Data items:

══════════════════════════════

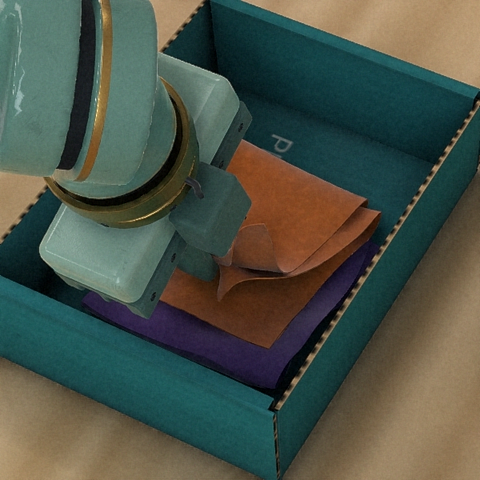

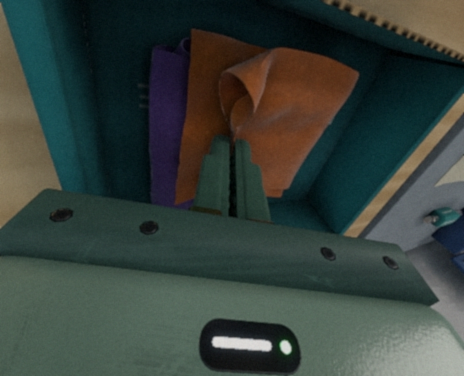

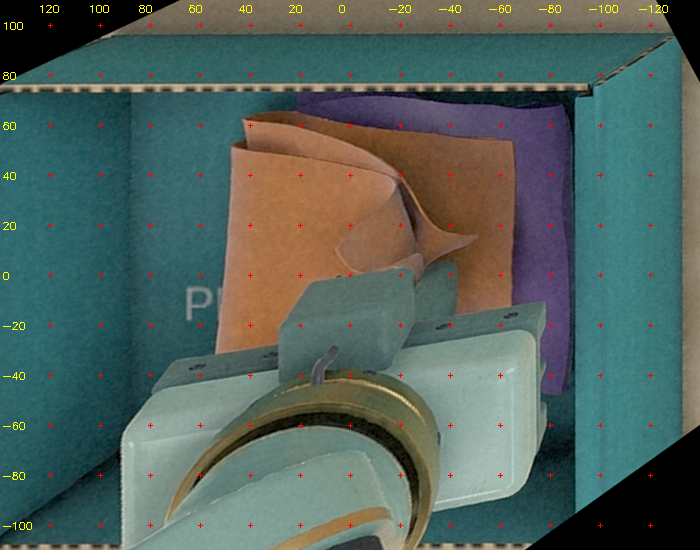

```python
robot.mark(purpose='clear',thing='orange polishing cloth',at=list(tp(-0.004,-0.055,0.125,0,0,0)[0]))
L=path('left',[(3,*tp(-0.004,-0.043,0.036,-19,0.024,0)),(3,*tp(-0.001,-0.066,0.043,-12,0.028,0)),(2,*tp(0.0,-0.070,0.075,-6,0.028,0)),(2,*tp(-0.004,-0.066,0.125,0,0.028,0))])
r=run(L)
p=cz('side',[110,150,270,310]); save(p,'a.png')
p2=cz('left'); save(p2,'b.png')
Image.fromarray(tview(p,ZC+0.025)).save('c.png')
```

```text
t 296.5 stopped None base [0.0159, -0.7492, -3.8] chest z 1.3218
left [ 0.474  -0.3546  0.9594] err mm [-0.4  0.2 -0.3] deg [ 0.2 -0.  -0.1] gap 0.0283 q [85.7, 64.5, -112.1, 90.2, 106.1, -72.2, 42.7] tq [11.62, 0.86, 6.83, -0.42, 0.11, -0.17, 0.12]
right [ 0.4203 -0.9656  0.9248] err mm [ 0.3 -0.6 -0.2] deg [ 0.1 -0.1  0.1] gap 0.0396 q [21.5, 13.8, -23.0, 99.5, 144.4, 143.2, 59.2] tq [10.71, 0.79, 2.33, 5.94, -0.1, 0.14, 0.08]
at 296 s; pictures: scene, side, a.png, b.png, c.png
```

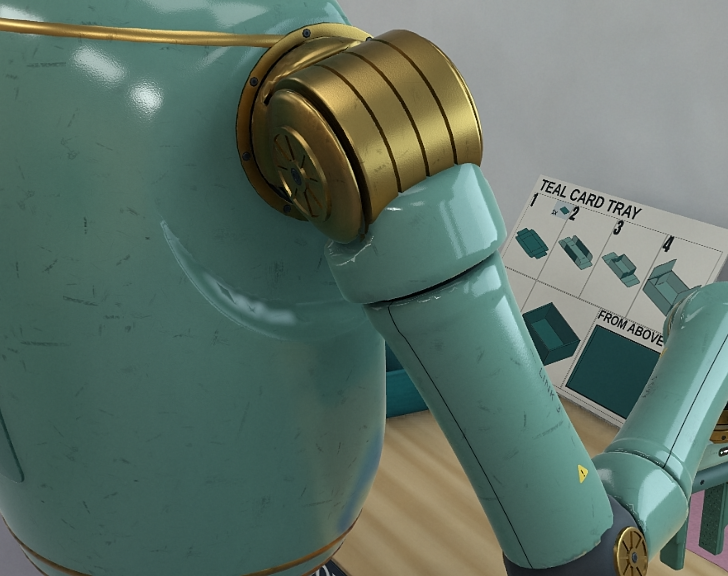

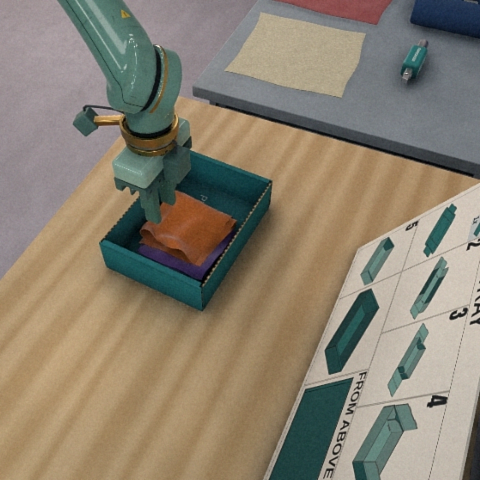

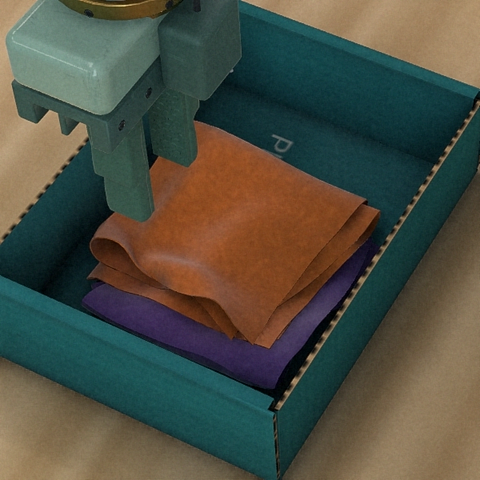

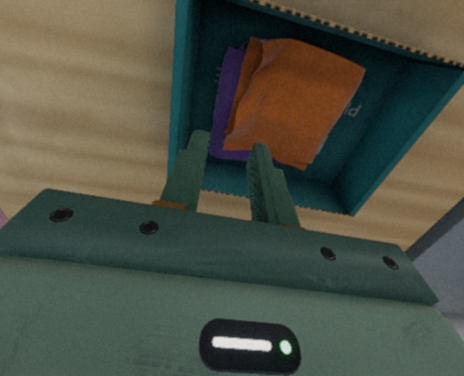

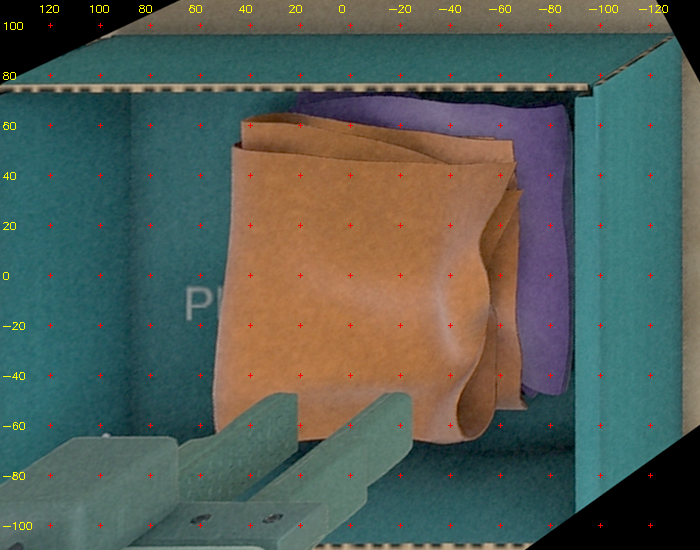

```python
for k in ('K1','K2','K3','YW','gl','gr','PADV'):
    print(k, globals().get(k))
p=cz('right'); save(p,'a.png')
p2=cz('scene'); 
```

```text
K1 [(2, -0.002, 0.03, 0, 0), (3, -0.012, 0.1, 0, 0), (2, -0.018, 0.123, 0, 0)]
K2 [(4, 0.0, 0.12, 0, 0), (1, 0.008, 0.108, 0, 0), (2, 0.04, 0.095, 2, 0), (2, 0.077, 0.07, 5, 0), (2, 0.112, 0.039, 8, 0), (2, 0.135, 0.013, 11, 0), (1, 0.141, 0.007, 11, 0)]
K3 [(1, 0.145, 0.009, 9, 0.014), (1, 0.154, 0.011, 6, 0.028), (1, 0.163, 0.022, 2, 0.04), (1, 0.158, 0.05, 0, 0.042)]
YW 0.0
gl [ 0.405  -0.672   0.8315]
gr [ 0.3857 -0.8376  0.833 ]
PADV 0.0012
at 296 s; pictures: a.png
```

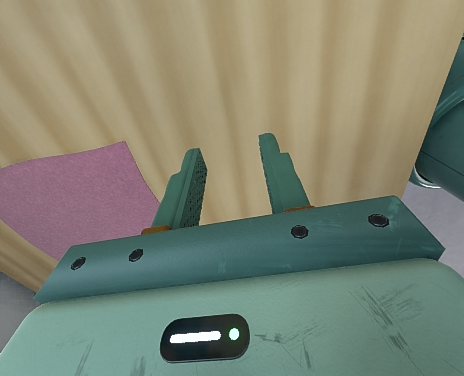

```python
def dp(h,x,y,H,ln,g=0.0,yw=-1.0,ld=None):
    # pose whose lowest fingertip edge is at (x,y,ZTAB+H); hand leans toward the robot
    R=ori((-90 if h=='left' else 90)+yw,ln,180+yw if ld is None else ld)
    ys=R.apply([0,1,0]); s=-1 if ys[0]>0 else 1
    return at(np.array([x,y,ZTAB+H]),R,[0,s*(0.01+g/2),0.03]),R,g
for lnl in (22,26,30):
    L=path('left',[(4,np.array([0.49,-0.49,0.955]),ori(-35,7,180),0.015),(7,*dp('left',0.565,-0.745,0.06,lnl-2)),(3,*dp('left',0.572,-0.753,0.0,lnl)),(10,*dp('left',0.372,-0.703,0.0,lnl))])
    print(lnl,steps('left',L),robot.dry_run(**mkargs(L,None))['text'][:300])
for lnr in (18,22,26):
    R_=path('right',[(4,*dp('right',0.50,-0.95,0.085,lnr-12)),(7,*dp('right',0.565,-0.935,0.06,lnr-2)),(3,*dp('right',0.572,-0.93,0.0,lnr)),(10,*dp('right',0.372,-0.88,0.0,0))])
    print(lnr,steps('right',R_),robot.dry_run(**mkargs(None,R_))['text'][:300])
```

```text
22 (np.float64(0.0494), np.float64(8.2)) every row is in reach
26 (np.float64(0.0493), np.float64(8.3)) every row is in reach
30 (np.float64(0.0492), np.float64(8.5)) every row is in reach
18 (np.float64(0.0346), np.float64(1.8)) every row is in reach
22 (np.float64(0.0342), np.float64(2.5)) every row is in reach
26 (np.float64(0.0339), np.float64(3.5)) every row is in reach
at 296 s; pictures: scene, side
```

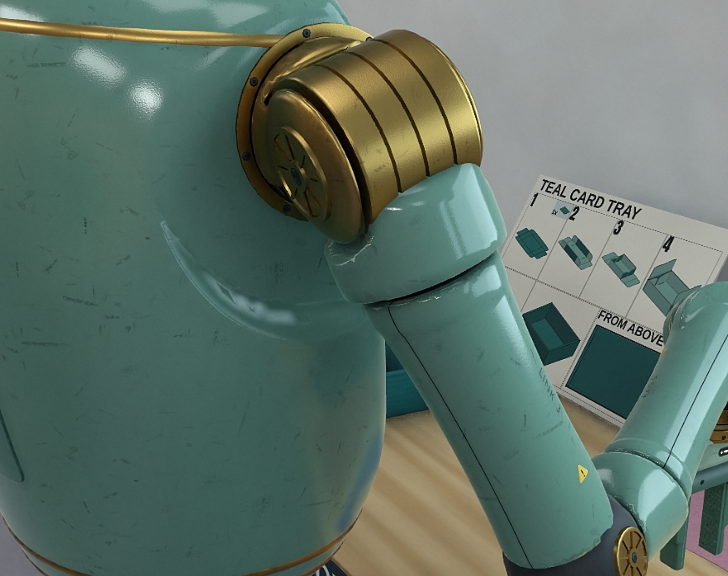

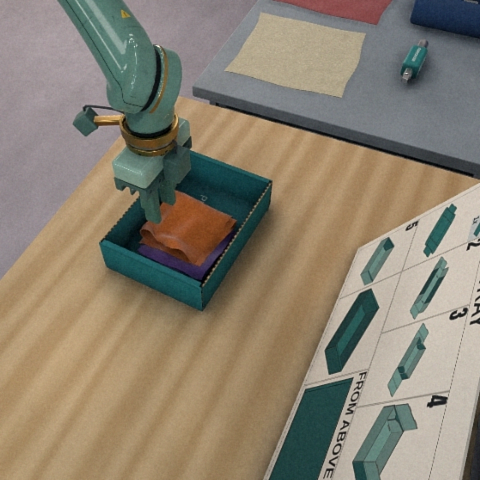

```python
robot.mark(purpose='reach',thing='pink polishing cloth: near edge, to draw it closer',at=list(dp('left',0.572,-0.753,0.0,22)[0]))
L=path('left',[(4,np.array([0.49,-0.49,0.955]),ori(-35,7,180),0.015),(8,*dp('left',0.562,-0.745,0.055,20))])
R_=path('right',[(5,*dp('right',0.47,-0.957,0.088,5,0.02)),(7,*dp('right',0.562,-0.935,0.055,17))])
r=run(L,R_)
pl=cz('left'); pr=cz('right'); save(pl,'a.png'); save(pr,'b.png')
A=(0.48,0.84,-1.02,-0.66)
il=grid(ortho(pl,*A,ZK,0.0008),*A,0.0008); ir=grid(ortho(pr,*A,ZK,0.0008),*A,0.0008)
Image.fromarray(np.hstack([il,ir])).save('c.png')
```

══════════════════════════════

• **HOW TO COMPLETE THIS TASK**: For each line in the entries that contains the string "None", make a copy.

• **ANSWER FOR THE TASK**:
t 296.5 stopped None base [0.0159, -0.7492, -3.8] chest z 1.3218
def dp(h,x,y,H,ln,g=0.0,yw=-1.0,ld=None):
    R=ori((-90 if h=='left' else 90)+yw,ln,180+yw if ld is None else ld)
    print(lnl,steps('left',L),robot.dry_run(**mkargs(L,None))['text'][:300])
    print(lnr,steps('right',R_),robot.dry_run(**mkargs(None,R_))['text'][:300])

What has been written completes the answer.